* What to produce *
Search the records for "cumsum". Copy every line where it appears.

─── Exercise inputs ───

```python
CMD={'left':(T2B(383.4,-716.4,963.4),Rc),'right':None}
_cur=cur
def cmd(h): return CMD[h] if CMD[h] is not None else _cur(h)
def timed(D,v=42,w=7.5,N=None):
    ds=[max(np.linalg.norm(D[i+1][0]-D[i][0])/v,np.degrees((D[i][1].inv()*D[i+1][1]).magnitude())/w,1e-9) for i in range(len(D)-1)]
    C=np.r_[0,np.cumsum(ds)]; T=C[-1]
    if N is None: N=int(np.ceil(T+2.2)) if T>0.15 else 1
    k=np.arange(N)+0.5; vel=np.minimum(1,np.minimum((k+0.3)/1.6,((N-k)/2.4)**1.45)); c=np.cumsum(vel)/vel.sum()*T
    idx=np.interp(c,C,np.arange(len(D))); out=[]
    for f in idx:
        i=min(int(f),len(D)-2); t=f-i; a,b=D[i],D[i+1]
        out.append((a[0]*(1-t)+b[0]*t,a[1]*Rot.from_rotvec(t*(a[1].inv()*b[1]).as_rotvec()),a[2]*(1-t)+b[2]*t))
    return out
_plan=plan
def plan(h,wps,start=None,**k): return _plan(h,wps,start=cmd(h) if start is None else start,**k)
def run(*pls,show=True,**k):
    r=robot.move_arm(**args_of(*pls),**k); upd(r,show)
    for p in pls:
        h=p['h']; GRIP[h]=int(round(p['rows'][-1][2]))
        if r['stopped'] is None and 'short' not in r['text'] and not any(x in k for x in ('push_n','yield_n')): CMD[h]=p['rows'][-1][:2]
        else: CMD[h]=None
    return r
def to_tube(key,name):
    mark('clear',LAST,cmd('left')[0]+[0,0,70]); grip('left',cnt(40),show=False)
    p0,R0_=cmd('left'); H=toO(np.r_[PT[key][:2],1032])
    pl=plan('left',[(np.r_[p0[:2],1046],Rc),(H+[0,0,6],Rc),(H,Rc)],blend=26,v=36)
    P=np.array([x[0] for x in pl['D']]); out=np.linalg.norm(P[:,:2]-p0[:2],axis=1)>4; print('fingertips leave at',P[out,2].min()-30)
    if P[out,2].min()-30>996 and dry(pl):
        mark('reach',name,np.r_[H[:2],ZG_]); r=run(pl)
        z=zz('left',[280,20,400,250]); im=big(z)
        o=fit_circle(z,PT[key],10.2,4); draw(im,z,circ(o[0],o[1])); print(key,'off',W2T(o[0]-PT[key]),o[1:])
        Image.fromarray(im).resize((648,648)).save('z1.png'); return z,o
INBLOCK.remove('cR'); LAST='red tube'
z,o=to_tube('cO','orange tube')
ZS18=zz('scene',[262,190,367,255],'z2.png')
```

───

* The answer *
    C=np.r_[0,np.cumsum(ds)]; T=C[-1]
    k=np.arange(N)+0.5; vel=np.minimum(1,np.minimum((k+0.3)/1.6,((N-k)/2.4)**1.45)); c=np.cumsum(vel)/vel.sum()*T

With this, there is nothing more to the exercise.